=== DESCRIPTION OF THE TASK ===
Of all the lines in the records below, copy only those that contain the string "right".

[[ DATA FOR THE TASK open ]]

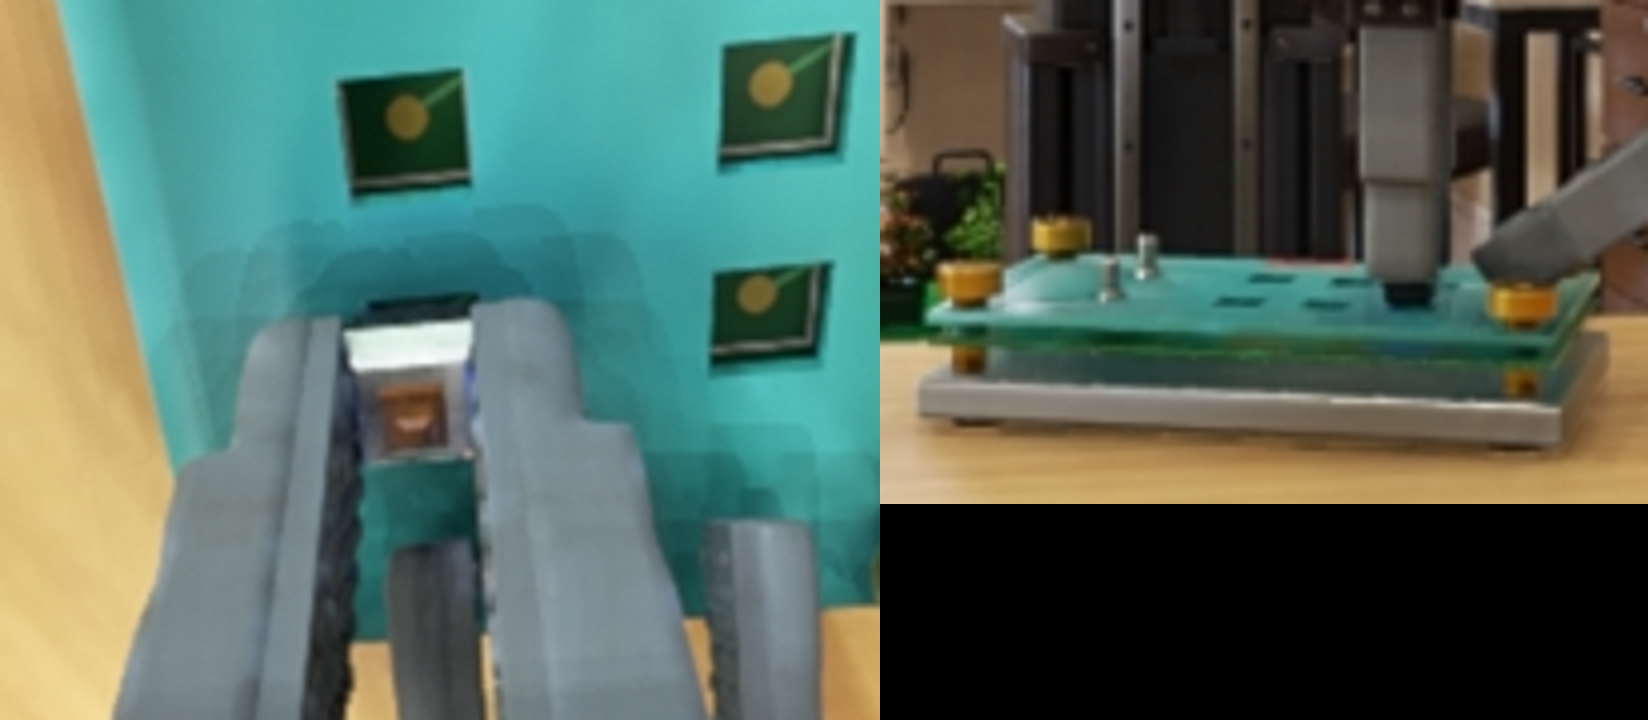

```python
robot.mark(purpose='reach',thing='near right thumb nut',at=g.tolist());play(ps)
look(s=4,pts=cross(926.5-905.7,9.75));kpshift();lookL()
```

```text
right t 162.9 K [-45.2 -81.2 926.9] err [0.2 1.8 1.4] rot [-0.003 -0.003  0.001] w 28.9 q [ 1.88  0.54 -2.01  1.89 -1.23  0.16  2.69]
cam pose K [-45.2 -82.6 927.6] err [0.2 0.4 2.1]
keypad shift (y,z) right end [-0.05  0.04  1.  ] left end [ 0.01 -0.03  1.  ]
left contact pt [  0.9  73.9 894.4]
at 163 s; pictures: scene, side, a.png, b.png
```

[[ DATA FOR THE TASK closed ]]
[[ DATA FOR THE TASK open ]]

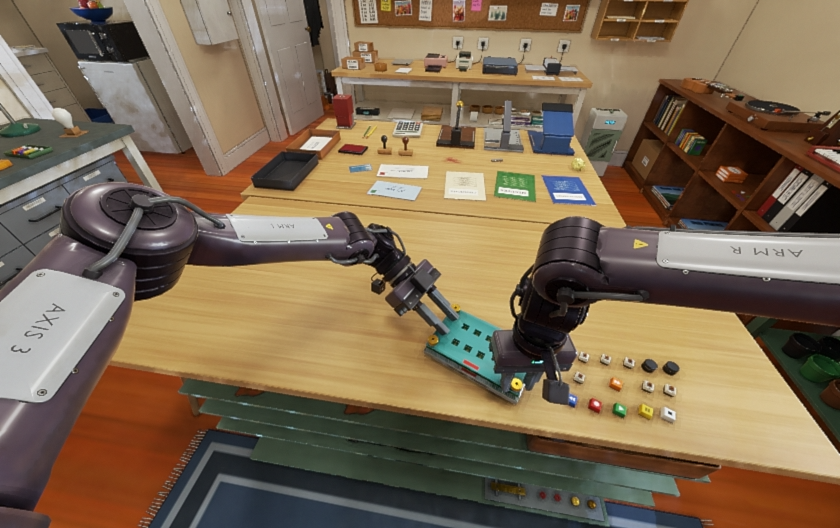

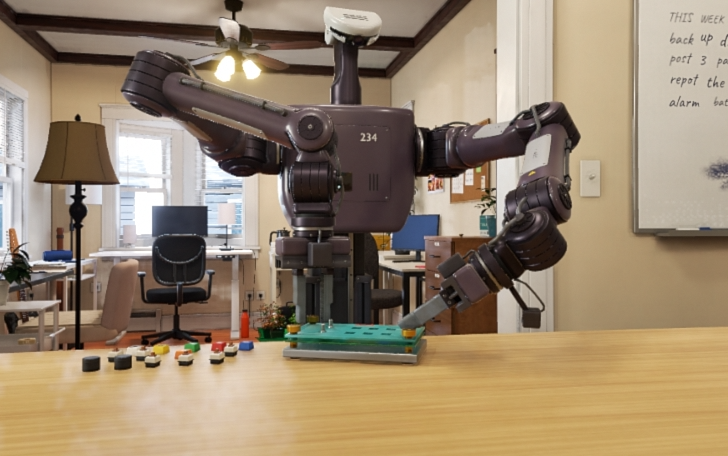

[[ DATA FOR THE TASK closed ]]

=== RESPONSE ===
robot.mark(purpose='reach',thing='near right thumb nut',at=g.tolist());play(ps)
right t 162.9 K [-45.2 -81.2 926.9] err [0.2 1.8 1.4] rot [-0.003 -0.003  0.001] w 28.9 q [ 1.88  0.54 -2.01  1.89 -1.23  0.16  2.69]
keypad shift (y,z) right end [-0.05  0.04  1.  ] left end [ 0.01 -0.03  1.  ]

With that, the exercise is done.